Rockfalls are critical landslide phenomena that significantly impact human activities. Many previous studies have struggled to quantify rockfall volumes due to challenges in volume estimation, particularly without modern remote sensing technologies. Traditional methods, such as those utilizing open-source software like CloudCompare to process 3D point cloud data from Terrestrial Laser Scanning (TLS), are often time-consuming and introduce considerable uncertainty in volume estimation. Moreover, the long-term volume and erosion rate changes of coastal cliffs are rarely addressed in detail.
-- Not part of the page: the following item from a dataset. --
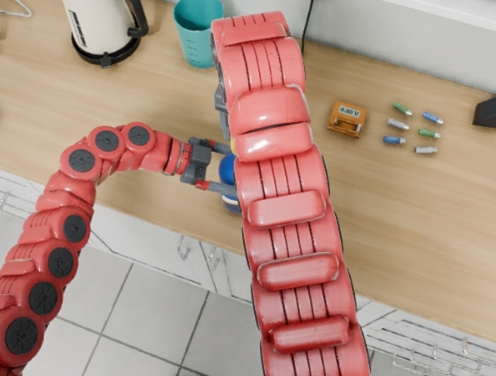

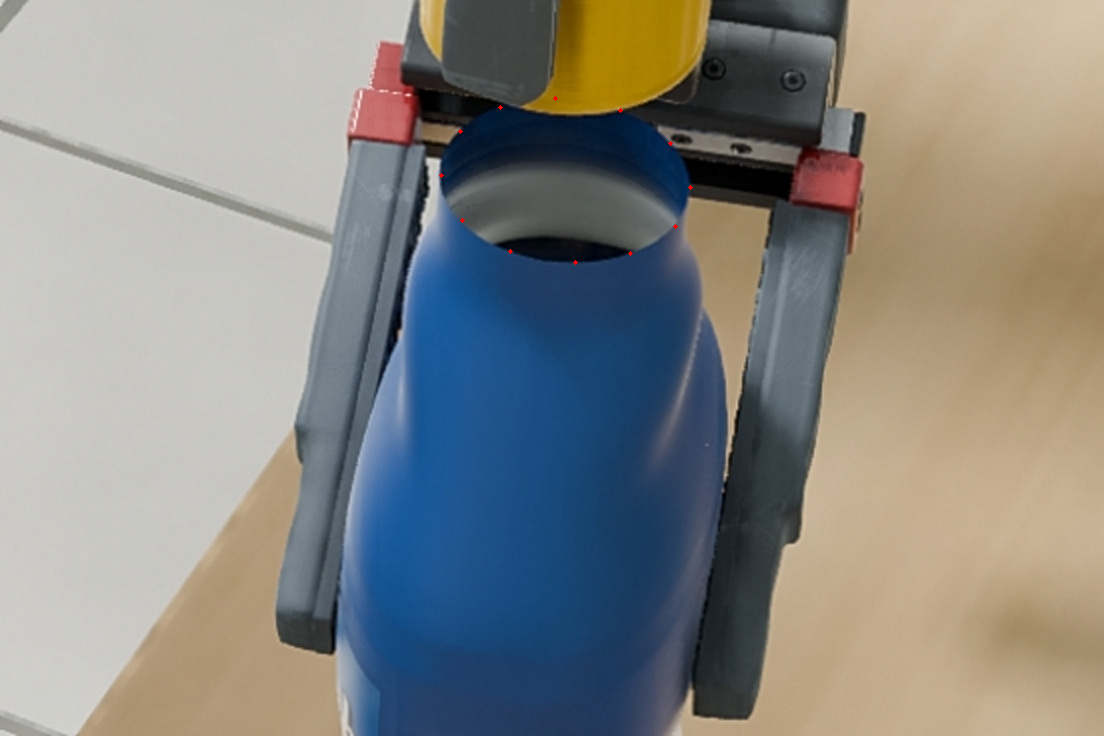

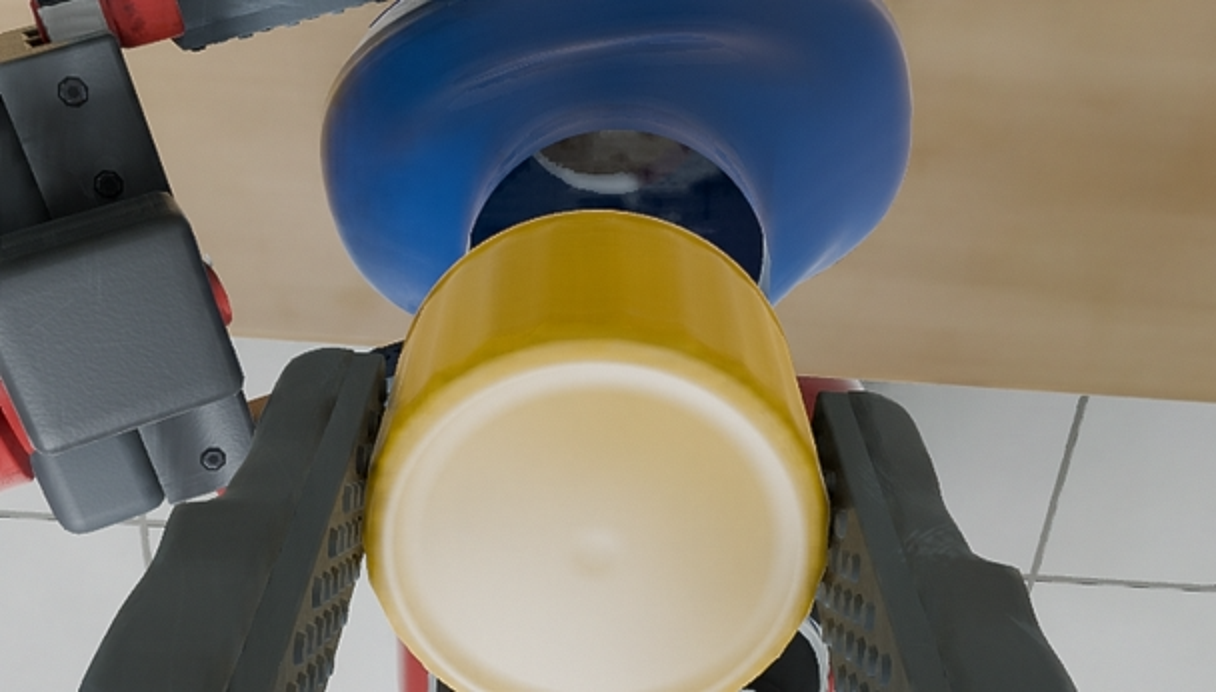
This study focuses on evaluating rockfall hazards activity along active shoreline cliffs, specifically targeting a rock slope in the more than 20 km of the northern Yorkshire coast cliff, United Kingdom, where frequent rockfalls occur. Leveraging over 10 years of annual  high-resolution lidar data, we developed a rockfall database to assess erosion rates and volume changes over time. To streamline the analysis, we introduced a multi-phase processing framework unified into a single Python script, cobra.py. Preprocessing begins with raw data filtering, sampling, merging, and region-of-interest (ROI) extraction, guided by a shapefile prepared using geometric features, spatial relationships, and the verticality of the cliff face. The cobra.py script integrates consecutive analytical phases:

• Change Detection and Clustering: Eroded blocks and rockfall changes are identified using DBSCAN clustering and centroid proximity.
• Volume Estimation: 3D point cloud data are converted into voxel and mesh representations for accurate volume estimation of eroded blocks.
• Erosion Rate and Density Calculations: Poisson Surface Reconstruction is applied to calculate the cliff face area and consequently calculate the erosion rates.
• Cluster Shape Classification: Clusters are classified based on a tyranny plot of rock shape relationships, and outputs are visualized through plots and summary statistics.

Validation of the lidar-based inventory was performed using high-temporal-resolution TLS data collected at overlapping time periods and short sections of location. The estimated volumes and spatial correlations of rockfall blocks were assessed through descriptive statistics, empirical cumulative distribution functions (ECDF), and goodness-of-fit metrics. Differences in point cloud density and spatial matching errors were accounted for by increasing tolerance during validation. This developed integrated approach offers a robust framework for quantifying rockfall hazards and erosion processes, providing insights critical for coastal slope management and hazard mitigation.